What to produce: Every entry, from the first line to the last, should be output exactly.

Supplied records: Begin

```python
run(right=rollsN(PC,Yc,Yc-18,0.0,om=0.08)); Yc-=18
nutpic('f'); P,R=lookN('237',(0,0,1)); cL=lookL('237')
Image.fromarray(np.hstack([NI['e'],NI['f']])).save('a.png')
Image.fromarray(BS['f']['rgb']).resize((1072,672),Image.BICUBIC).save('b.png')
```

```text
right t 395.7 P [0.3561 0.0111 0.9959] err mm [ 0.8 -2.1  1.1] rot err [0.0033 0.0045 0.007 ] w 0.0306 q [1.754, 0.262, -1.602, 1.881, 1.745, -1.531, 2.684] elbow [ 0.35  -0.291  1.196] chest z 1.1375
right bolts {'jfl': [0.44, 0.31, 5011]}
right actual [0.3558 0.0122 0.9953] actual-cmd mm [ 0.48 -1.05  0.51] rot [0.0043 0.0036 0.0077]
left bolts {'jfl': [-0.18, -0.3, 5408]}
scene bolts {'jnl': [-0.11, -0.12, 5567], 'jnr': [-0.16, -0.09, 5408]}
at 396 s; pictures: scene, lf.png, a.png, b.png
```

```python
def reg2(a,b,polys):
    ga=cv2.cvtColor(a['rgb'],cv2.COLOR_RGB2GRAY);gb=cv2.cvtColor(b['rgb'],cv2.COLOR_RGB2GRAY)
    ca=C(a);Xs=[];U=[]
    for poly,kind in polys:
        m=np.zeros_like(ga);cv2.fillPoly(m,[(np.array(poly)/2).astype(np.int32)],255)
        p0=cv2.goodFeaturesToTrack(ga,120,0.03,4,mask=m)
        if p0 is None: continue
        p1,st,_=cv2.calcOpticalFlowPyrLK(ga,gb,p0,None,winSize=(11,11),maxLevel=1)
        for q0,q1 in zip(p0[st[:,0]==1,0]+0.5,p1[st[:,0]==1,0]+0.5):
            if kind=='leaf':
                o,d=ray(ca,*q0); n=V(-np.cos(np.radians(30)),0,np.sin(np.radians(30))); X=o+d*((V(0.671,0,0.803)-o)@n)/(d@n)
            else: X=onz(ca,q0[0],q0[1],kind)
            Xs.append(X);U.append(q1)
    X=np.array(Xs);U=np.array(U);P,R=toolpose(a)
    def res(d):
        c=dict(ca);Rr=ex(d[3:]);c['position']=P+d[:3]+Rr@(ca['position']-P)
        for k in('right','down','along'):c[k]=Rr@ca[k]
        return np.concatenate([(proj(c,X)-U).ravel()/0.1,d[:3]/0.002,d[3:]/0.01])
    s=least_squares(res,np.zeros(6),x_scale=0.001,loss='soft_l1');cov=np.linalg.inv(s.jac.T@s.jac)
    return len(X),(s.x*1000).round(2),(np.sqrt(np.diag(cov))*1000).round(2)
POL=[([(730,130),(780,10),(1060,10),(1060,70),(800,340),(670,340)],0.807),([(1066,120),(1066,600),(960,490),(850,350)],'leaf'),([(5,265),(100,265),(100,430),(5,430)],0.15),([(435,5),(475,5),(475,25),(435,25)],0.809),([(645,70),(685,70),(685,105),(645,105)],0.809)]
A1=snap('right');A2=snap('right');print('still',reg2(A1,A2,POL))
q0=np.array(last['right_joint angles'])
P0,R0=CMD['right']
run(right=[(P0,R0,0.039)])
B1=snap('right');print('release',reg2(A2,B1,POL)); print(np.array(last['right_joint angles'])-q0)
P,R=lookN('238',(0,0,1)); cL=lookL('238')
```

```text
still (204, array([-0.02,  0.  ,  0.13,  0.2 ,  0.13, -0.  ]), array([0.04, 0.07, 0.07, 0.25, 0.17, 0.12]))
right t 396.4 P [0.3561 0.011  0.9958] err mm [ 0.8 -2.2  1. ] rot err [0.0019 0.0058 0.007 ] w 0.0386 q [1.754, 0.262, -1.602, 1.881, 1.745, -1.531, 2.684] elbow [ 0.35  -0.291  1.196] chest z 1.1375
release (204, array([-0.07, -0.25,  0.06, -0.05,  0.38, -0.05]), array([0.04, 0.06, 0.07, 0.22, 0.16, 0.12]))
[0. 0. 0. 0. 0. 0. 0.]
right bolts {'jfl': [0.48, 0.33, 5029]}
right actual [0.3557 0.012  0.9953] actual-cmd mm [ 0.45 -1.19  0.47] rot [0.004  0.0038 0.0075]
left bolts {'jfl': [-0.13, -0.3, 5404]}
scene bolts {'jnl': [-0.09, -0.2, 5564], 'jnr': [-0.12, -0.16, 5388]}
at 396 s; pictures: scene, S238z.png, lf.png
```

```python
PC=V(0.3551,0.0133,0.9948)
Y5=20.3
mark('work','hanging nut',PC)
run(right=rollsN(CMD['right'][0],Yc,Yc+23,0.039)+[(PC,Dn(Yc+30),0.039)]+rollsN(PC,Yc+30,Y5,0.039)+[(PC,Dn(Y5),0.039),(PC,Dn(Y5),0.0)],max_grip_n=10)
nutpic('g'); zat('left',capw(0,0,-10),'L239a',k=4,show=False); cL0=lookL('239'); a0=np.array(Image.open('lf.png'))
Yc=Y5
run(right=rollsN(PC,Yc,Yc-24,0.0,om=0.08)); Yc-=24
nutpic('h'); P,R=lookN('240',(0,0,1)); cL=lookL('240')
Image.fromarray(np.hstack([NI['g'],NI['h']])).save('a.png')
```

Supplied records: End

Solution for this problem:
```python
run(right=rollsN(PC,Yc,Yc-18,0.0,om=0.08)); Yc-=18
nutpic('f'); P,R=lookN('237',(0,0,1)); cL=lookL('237')
Image.fromarray(np.hstack([NI['e'],NI['f']])).save('a.png')
Image.fromarray(BS['f']['rgb']).resize((1072,672),Image.BICUBIC).save('b.png')
```

```text
right t 395.7 P [0.3561 0.0111 0.9959] err mm [ 0.8 -2.1  1.1] rot err [0.0033 0.0045 0.007 ] w 0.0306 q [1.754, 0.262, -1.602, 1.881, 1.745, -1.531, 2.684] elbow [ 0.35  -0.291  1.196] chest z 1.1375
right bolts {'jfl': [0.44, 0.31, 5011]}
right actual [0.3558 0.0122 0.9953] actual-cmd mm [ 0.48 -1.05  0.51] rot [0.0043 0.0036 0.0077]
left bolts {'jfl': [-0.18, -0.3, 5408]}
scene bolts {'jnl': [-0.11, -0.12, 5567], 'jnr': [-0.16, -0.09, 5408]}
at 396 s; pictures: scene, lf.png, a.png, b.png
```

```python
def reg2(a,b,polys):
    ga=cv2.cvtColor(a['rgb'],cv2.COLOR_RGB2GRAY);gb=cv2.cvtColor(b['rgb'],cv2.COLOR_RGB2GRAY)
    ca=C(a);Xs=[];U=[]
    for poly,kind in polys:
        m=np.zeros_like(ga);cv2.fillPoly(m,[(np.array(poly)/2).astype(np.int32)],255)
        p0=cv2.goodFeaturesToTrack(ga,120,0.03,4,mask=m)
        if p0 is None: continue
        p1,st,_=cv2.calcOpticalFlowPyrLK(ga,gb,p0,None,winSize=(11,11),maxLevel=1)
        for q0,q1 in zip(p0[st[:,0]==1,0]+0.5,p1[st[:,0]==1,0]+0.5):
            if kind=='leaf':
                o,d=ray(ca,*q0); n=V(-np.cos(np.radians(30)),0,np.sin(np.radians(30))); X=o+d*((V(0.671,0,0.803)-o)@n)/(d@n)
            else: X=onz(ca,q0[0],q0[1],kind)
            Xs.append(X);U.append(q1)
    X=np.array(Xs);U=np.array(U);P,R=toolpose(a)
    def res(d):
        c=dict(ca);Rr=ex(d[3:]);c['position']=P+d[:3]+Rr@(ca['position']-P)
        for k in('right','down','along'):c[k]=Rr@ca[k]
        return np.concatenate([(proj(c,X)-U).ravel()/0.1,d[:3]/0.002,d[3:]/0.01])
    s=least_squares(res,np.zeros(6),x_scale=0.001,loss='soft_l1');cov=np.linalg.inv(s.jac.T@s.jac)
    return len(X),(s.x*1000).round(2),(np.sqrt(np.diag(cov))*1000).round(2)
POL=[([(730,130),(780,10),(1060,10),(1060,70),(800,340),(670,340)],0.807),([(1066,120),(1066,600),(960,490),(850,350)],'leaf'),([(5,265),(100,265),(100,430),(5,430)],0.15),([(435,5),(475,5),(475,25),(435,25)],0.809),([(645,70),(685,70),(685,105),(645,105)],0.809)]
A1=snap('right');A2=snap('right');print('still',reg2(A1,A2,POL))
q0=np.array(last['right_joint angles'])
P0,R0=CMD['right']
run(right=[(P0,R0,0.039)])
B1=snap('right');print('release',reg2(A2,B1,POL)); print(np.array(last['right_joint angles'])-q0)
P,R=lookN('238',(0,0,1)); cL=lookL('238')
```

```text
still (204, array([-0.02,  0.  ,  0.13,  0.2 ,  0.13, -0.  ]), array([0.04, 0.07, 0.07, 0.25, 0.17, 0.12]))
right t 396.4 P [0.3561 0.011  0.9958] err mm [ 0.8 -2.2  1. ] rot err [0.0019 0.0058 0.007 ] w 0.0386 q [1.754, 0.262, -1.602, 1.881, 1.745, -1.531, 2.684] elbow [ 0.35  -0.291  1.196] chest z 1.1375
release (204, array([-0.07, -0.25,  0.06, -0.05,  0.38, -0.05]), array([0.04, 0.06, 0.07, 0.22, 0.16, 0.12]))
[0. 0. 0. 0. 0. 0. 0.]
right bolts {'jfl': [0.48, 0.33, 5029]}
right actual [0.3557 0.012  0.9953] actual-cmd mm [ 0.45 -1.19  0.47] rot [0.004  0.0038 0.0075]
left bolts {'jfl': [-0.13, -0.3, 5404]}
scene bolts {'jnl': [-0.09, -0.2, 5564], 'jnr': [-0.12, -0.16, 5388]}
at 396 s; pictures: scene, S238z.png, lf.png
```

```python
PC=V(0.3551,0.0133,0.9948)
Y5=20.3
mark('work','hanging nut',PC)
run(right=rollsN(CMD['right'][0],Yc,Yc+23,0.039)+[(PC,Dn(Yc+30),0.039)]+rollsN(PC,Yc+30,Y5,0.039)+[(PC,Dn(Y5),0.039),(PC,Dn(Y5),0.0)],max_grip_n=10)
nutpic('g'); zat('left',capw(0,0,-10),'L239a',k=4,show=False); cL0=lookL('239'); a0=np.array(Image.open('lf.png'))
Yc=Y5
run(right=rollsN(PC,Yc,Yc-24,0.0,om=0.08)); Yc-=24
nutpic('h'); P,R=lookN('240',(0,0,1)); cL=lookL('240')
Image.fromarray(np.hstack([NI['g'],NI['h']])).save('a.png')
```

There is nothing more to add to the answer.